No. 1 – Joventut Badalona
- Position: Shooting guard / small forward
- League: Liga ACB

Personal information
- Born: 16 October 2002 (age 23) Amsterdam, Netherlands
- Listed height: 2.02 m (6 ft 8 in)
- Listed weight: 94 kg (207 lb)

Career information
- High school: Orange Lions Academy (Amsterdam, Netherlands)
- Playing career: 2020–present

Career history
- 2020–2026: Joventut Badalona
- 2020–2022: →Prat
- 2026–present: Dubai Basketball
- 2026–present: →Joventut Badalona

Career highlights
- All-Liga ACB Young Team (2024); Spanish Supercup winner (2026);

= Yannick Kraag =

Dutch basketball player (born 2002)

Yannick Kraag (born 16 October 2002) is a Dutch basketball player for Joventut Badalona of the Spanish Liga ACB, on loan from Dubai Basketball. Standing at , he plays as shooting guard or small forward. He also plays for the Netherlands national team.

==Early life==
Born in Amsterdam, Kraag played for BC Triple Threat in his younger years and later for the Orange Lions Academy, the affiliated youth training programme of the national federation Basketball Nederland.

==Professional career==
In 2019, Kraag signed with Spanish club Joventut Badalona. In his first year, he played in the U18 team of the club. During the 2020–21 season, he played for CB Prat in the LEB Oro. On 1 November, he made his debut for Joventut in a Liga ACB game against Estudiantes at age 18.

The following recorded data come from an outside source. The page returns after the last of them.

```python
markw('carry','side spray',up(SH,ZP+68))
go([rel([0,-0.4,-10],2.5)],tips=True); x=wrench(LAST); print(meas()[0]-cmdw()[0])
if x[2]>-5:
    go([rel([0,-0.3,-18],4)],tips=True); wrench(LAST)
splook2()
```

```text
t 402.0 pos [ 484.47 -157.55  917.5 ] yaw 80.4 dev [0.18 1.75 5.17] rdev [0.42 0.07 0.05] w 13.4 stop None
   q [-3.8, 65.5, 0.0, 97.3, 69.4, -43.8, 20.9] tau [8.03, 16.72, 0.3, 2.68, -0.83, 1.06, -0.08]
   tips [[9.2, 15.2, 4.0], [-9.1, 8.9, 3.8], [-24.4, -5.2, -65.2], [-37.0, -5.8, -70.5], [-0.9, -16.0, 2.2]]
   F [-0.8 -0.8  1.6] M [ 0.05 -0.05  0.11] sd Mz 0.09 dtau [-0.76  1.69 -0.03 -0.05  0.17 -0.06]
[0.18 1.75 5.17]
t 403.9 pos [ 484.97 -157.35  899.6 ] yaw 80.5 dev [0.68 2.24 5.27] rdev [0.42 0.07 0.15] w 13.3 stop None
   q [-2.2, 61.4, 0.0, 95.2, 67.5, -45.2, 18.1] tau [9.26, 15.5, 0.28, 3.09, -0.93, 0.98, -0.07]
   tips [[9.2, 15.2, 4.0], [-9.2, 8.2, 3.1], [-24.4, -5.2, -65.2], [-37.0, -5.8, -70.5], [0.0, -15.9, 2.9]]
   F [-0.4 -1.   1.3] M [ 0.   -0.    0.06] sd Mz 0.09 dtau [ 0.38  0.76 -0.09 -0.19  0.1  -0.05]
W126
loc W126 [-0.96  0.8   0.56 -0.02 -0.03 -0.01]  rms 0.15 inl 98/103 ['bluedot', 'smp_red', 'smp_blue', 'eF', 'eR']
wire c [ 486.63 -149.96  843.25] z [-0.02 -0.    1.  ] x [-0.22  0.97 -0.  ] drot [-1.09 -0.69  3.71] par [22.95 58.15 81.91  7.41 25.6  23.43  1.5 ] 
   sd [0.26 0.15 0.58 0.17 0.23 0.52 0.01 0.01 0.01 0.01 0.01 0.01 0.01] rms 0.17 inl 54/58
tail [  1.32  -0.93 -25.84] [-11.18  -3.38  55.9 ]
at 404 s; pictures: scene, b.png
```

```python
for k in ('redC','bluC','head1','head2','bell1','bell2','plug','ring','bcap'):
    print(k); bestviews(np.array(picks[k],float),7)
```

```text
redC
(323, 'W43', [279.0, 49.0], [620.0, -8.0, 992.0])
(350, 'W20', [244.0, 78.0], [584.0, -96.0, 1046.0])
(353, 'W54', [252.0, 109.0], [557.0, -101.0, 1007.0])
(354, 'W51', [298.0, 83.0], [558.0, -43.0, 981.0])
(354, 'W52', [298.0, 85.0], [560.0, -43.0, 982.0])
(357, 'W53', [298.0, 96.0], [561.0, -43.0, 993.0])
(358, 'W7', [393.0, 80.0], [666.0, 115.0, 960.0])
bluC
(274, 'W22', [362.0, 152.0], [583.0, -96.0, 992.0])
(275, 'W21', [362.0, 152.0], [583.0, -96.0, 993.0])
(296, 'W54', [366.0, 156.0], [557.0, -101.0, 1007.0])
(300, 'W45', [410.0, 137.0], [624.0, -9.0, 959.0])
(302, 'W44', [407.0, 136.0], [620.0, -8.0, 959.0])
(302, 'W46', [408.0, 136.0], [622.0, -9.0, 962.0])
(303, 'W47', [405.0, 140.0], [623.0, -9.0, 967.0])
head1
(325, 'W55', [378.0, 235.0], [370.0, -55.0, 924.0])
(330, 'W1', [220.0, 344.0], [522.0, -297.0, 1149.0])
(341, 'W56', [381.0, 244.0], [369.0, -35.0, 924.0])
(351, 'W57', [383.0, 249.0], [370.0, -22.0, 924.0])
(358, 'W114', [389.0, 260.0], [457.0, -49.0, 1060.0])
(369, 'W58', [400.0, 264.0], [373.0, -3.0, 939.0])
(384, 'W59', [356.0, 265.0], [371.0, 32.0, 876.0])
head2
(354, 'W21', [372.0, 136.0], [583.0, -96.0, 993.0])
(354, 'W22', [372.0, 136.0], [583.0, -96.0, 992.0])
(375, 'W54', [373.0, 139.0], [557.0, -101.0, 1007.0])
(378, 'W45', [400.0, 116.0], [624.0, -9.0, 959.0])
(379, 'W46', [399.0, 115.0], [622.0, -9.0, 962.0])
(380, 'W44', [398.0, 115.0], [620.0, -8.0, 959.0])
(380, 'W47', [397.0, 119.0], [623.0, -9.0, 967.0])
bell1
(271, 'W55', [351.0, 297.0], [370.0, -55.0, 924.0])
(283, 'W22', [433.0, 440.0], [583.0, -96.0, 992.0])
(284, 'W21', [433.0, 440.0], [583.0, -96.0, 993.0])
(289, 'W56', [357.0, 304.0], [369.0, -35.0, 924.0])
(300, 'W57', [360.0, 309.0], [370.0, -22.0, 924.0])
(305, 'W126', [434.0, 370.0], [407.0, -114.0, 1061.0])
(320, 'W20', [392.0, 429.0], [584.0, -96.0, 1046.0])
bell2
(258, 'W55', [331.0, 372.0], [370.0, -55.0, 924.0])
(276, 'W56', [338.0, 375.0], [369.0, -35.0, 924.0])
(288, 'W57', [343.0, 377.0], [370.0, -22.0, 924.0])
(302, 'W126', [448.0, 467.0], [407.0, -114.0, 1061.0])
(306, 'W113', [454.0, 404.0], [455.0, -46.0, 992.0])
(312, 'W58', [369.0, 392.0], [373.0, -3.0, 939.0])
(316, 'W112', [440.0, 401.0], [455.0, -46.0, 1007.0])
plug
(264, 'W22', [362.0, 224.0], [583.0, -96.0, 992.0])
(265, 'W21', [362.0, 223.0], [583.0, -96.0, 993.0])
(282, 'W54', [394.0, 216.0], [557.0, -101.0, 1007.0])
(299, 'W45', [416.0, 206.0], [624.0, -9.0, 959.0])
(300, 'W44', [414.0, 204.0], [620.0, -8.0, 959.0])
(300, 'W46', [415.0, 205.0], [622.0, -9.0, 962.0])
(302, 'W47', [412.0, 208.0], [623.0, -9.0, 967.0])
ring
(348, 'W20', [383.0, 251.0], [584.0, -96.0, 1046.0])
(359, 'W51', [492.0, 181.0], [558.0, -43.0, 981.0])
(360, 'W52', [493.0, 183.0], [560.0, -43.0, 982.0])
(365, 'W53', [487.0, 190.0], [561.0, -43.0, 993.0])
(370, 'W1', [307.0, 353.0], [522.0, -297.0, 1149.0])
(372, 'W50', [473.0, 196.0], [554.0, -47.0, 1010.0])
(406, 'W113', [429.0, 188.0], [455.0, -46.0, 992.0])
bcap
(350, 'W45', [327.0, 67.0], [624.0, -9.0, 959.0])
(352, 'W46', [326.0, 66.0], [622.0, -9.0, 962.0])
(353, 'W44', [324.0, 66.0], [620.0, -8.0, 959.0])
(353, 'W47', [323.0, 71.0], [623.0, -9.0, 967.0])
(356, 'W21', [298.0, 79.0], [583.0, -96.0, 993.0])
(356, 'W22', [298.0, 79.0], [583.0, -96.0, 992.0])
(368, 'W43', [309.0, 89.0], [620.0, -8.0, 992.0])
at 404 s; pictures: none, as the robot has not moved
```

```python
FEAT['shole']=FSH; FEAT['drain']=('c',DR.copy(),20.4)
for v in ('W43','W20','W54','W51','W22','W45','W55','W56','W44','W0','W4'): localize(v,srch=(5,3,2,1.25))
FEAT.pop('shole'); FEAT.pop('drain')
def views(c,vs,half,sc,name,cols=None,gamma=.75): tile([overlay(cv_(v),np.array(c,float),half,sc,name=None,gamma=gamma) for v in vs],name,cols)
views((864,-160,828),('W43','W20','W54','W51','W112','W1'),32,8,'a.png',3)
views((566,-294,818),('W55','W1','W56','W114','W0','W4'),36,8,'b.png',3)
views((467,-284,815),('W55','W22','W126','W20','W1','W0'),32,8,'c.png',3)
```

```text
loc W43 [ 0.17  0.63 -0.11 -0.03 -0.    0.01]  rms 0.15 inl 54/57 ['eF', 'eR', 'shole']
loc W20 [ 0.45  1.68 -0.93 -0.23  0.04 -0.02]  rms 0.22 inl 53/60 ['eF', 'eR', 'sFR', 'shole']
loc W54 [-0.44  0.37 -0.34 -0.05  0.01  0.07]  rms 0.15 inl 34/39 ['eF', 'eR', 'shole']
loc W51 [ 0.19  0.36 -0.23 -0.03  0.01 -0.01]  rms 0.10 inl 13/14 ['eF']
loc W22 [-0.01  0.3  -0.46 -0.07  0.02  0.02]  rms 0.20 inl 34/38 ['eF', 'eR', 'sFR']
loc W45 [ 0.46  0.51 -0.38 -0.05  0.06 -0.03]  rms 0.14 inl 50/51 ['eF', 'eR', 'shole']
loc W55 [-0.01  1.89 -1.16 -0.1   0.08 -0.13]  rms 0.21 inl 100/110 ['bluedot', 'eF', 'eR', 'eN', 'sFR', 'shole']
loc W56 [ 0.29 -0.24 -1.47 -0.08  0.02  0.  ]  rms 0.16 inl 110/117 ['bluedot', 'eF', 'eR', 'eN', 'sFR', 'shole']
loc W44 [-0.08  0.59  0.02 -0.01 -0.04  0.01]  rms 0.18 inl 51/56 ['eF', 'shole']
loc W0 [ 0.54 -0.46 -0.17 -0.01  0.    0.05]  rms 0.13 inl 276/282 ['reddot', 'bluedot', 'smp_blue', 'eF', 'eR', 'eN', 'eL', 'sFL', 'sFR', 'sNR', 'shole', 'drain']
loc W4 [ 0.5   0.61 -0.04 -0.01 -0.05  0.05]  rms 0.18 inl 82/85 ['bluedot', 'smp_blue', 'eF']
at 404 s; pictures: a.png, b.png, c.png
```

In August 2026, Dubai Basketball signed Kraag, but loaned him to Joventut Badalona for the 2026–27 season.

==National team career==
Kraag was selected for the Netherlands national basketball team as part of the roster for the EuroBasket 2022 qualifiers in November 2020.

On 12 November 2022, Kraag made his senior debut for the Netherlands senior team in a 77–96 home loss to Ukraine. He had 15 points and 7 rebounds as a starter.

== Personal life ==
He is the grandson of Lygia Kraag-Keteldijk, a Surinamese former politician.